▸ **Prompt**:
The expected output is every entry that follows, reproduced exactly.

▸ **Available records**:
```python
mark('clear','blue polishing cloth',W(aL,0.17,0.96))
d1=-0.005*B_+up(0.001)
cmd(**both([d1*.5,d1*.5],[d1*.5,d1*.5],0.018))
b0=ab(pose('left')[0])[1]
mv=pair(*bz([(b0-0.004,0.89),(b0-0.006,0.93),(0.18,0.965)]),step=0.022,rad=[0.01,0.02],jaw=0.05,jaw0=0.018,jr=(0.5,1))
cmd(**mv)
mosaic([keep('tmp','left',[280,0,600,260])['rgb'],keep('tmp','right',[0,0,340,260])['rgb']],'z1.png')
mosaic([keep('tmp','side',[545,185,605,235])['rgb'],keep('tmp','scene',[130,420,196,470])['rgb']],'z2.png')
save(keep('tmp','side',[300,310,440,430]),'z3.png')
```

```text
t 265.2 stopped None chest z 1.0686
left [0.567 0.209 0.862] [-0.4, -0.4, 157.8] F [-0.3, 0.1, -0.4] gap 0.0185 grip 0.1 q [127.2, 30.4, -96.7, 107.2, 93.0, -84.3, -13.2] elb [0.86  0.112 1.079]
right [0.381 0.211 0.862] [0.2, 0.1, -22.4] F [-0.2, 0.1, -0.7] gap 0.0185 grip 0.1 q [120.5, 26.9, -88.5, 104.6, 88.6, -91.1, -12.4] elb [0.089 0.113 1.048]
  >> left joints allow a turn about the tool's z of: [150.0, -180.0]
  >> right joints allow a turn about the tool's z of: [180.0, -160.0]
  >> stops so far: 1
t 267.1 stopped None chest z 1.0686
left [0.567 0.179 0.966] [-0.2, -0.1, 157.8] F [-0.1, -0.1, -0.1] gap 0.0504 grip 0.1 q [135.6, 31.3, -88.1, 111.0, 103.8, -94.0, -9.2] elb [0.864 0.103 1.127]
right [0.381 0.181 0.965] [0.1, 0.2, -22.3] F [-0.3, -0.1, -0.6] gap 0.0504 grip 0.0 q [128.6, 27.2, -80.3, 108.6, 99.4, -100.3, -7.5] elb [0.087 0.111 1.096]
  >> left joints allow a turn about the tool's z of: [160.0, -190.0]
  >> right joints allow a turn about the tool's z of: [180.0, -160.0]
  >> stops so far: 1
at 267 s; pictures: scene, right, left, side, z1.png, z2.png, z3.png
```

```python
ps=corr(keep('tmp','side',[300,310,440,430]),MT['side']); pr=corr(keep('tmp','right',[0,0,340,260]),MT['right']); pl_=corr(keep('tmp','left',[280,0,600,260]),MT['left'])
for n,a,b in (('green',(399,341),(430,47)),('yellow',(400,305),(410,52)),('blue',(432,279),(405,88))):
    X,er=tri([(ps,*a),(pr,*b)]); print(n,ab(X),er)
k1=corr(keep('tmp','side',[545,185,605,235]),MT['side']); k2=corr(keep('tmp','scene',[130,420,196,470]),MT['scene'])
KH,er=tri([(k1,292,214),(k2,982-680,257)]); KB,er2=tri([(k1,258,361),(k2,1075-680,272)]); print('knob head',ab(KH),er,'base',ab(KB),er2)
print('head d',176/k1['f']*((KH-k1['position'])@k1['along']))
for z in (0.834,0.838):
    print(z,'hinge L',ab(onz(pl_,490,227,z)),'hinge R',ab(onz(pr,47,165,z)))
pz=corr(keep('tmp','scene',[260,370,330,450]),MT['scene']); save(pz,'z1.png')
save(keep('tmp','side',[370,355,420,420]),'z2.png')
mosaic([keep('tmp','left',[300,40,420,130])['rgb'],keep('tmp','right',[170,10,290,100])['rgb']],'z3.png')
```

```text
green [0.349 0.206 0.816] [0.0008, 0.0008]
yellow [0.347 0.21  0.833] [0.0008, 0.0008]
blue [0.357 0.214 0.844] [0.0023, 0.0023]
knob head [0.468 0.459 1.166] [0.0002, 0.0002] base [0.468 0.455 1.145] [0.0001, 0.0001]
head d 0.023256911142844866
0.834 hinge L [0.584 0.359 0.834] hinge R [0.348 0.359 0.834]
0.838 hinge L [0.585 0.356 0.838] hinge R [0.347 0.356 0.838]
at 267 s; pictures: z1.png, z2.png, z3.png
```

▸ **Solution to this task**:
```python
mark('clear','blue polishing cloth',W(aL,0.17,0.96))
d1=-0.005*B_+up(0.001)
cmd(**both([d1*.5,d1*.5],[d1*.5,d1*.5],0.018))
b0=ab(pose('left')[0])[1]
mv=pair(*bz([(b0-0.004,0.89),(b0-0.006,0.93),(0.18,0.965)]),step=0.022,rad=[0.01,0.02],jaw=0.05,jaw0=0.018,jr=(0.5,1))
cmd(**mv)
mosaic([keep('tmp','left',[280,0,600,260])['rgb'],keep('tmp','right',[0,0,340,260])['rgb']],'z1.png')
mosaic([keep('tmp','side',[545,185,605,235])['rgb'],keep('tmp','scene',[130,420,196,470])['rgb']],'z2.png')
save(keep('tmp','side',[300,310,440,430]),'z3.png')
```

```text
t 265.2 stopped None chest z 1.0686
left [0.567 0.209 0.862] [-0.4, -0.4, 157.8] F [-0.3, 0.1, -0.4] gap 0.0185 grip 0.1 q [127.2, 30.4, -96.7, 107.2, 93.0, -84.3, -13.2] elb [0.86  0.112 1.079]
right [0.381 0.211 0.862] [0.2, 0.1, -22.4] F [-0.2, 0.1, -0.7] gap 0.0185 grip 0.1 q [120.5, 26.9, -88.5, 104.6, 88.6, -91.1, -12.4] elb [0.089 0.113 1.048]
  >> left joints allow a turn about the tool's z of: [150.0, -180.0]
  >> right joints allow a turn about the tool's z of: [180.0, -160.0]
  >> stops so far: 1
t 267.1 stopped None chest z 1.0686
left [0.567 0.179 0.966] [-0.2, -0.1, 157.8] F [-0.1, -0.1, -0.1] gap 0.0504 grip 0.1 q [135.6, 31.3, -88.1, 111.0, 103.8, -94.0, -9.2] elb [0.864 0.103 1.127]
right [0.381 0.181 0.965] [0.1, 0.2, -22.3] F [-0.3, -0.1, -0.6] gap 0.0504 grip 0.0 q [128.6, 27.2, -80.3, 108.6, 99.4, -100.3, -7.5] elb [0.087 0.111 1.096]
  >> left joints allow a turn about the tool's z of: [160.0, -190.0]
  >> right joints allow a turn about the tool's z of: [180.0, -160.0]
  >> stops so far: 1
at 267 s; pictures: scene, right, left, side, z1.png, z2.png, z3.png
```

```python
ps=corr(keep('tmp','side',[300,310,440,430]),MT['side']); pr=corr(keep('tmp','right',[0,0,340,260]),MT['right']); pl_=corr(keep('tmp','left',[280,0,600,260]),MT['left'])
for n,a,b in (('green',(399,341),(430,47)),('yellow',(400,305),(410,52)),('blue',(432,279),(405,88))):
    X,er=tri([(ps,*a),(pr,*b)]); print(n,ab(X),er)
k1=corr(keep('tmp','side',[545,185,605,235]),MT['side']); k2=corr(keep('tmp','scene',[130,420,196,470]),MT['scene'])
KH,er=tri([(k1,292,214),(k2,982-680,257)]); KB,er2=tri([(k1,258,361),(k2,1075-680,272)]); print('knob head',ab(KH),er,'base',ab(KB),er2)
print('head d',176/k1['f']*((KH-k1['position'])@k1['along']))
for z in (0.834,0.838):
    print(z,'hinge L',ab(onz(pl_,490,227,z)),'hinge R',ab(onz(pr,47,165,z)))
pz=corr(keep('tmp','scene',[260,370,330,450]),MT['scene']); save(pz,'z1.png')
save(keep('tmp','side',[370,355,420,420]),'z2.png')
mosaic([keep('tmp','left',[300,40,420,130])['rgb'],keep('tmp','right',[170,10,290,100])['rgb']],'z3.png')
```

```text
green [0.349 0.206 0.816] [0.0008, 0.0008]
yellow [0.347 0.21  0.833] [0.0008, 0.0008]
blue [0.357 0.214 0.844] [0.0023, 0.0023]
knob head [0.468 0.459 1.166] [0.0002, 0.0002] base [0.468 0.455 1.145] [0.0001, 0.0001]
head d 0.023256911142844866
0.834 hinge L [0.584 0.359 0.834] hinge R [0.348 0.359 0.834]
0.838 hinge L [0.585 0.356 0.838] hinge R [0.347 0.356 0.838]
at 267 s; pictures: z1.png, z2.png, z3.png
```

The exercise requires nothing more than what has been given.